The Irish Sea Network is a Marine Protected Area — but more in theory than in name, since only 0.01% of it is under full protection. A new joint effort, the Irish Sea Network, is seeking to put that right.

Six conservation organisations have joined forces to create the Irish Sea Network in hopes of helping its Nature and wildlife flourish with a simpler, unified approach, in the face of climate change and potentially damaging activities such as fishing, shipping and pollution.

Manx Wildlife Trust, North Wales Wildlife Trust, the North West Wildlife Trusts, Scottish Wildlife Trust, Sustainable Water Network (Ireland), The Wildlife Trust of South and West Wales and Ulster Wildlife published a joint review of the ‘degraded’ area last week. Findings include the fact that 36% of the Irish Sea is a Marine Protected Area (MPA), yet only about 5% has management in place and less than 0.01% is fully protected. ‘Wildlife does not adhere to lines drawn on maps,’ explains Georgia de Jong Cleyndert, head of marine at the North West Wildlife Trusts. ‘That’s why we are calling on politicians and business leaders to work with us.’

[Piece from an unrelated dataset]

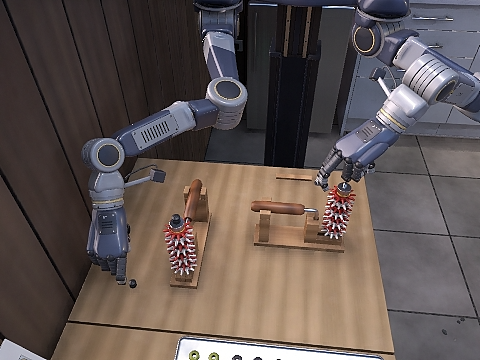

Some 15 million people live around the Irish Sea and tourism and recreational activities are fundamental, but there needs to be balance with marine environment priorities. On the Isle of Man, during 2018 alone, 308,263 visitors spent £132.8 million; during 2019, there were 2.31 million domestic overnight trips to Scotland’s coastal locations, generating a spend of £448 million. What’s more, ‘the Irish Sea is about to get much busier,’ warns Sinéad O’Brien of Sustainable Water Network, with ‘a huge expansion of offshore renewable energy projects’.

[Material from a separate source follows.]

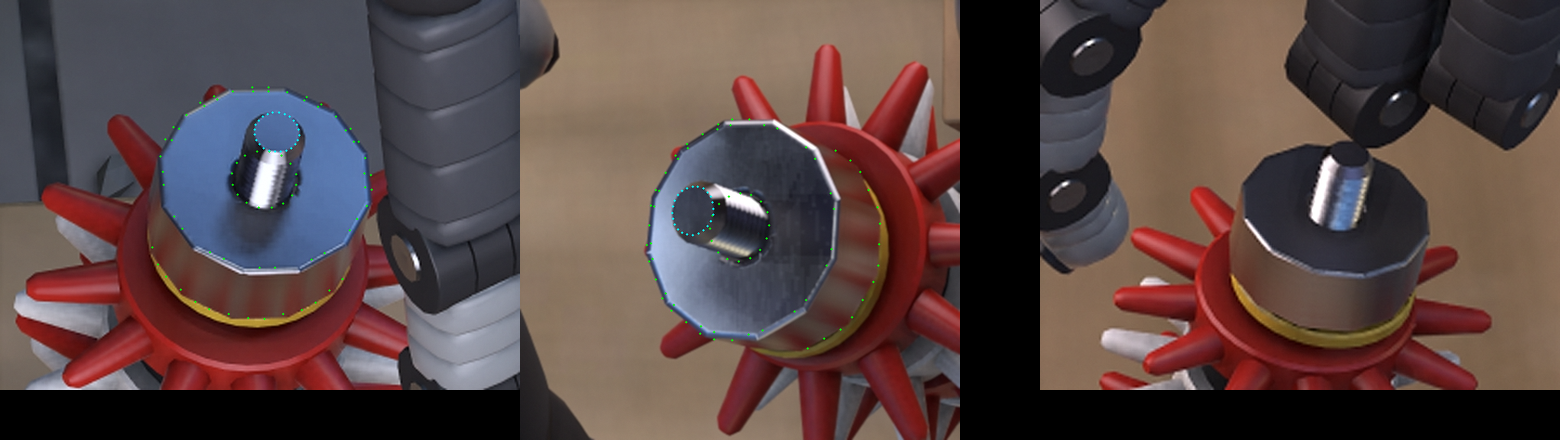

The Irish Sea’s ‘seagrass, saltmarsh, sediment, shellfish beds and reefs, intertidal sand and mud flats and brittlestar beds’ are vital stores for blue carbon, adds Ms de Jong Cleyndert. However, ‘when marine habitats are damaged, they can’t retain as much carbon’. ‘Current trajectories of greenhouse gas emissions lead to warming of 2.6–4.5°C above pre-industrial levels by 2100… with impacts on plankton, fish, birds and mammals,’ states the report.

‘We often describe the Irish Sea as the Forgotten Sea, because it gets less attention than other parts of the British and Irish coastline, and because despite millions of people living and holidaying along its shores, very few of us get to see and experience either the wealth of life living in it, or the damage being done to that special wildlife by inappropriate and unregulated activities,’ adds Tom Burditt, CEO of Lancashire Wildlife Trust.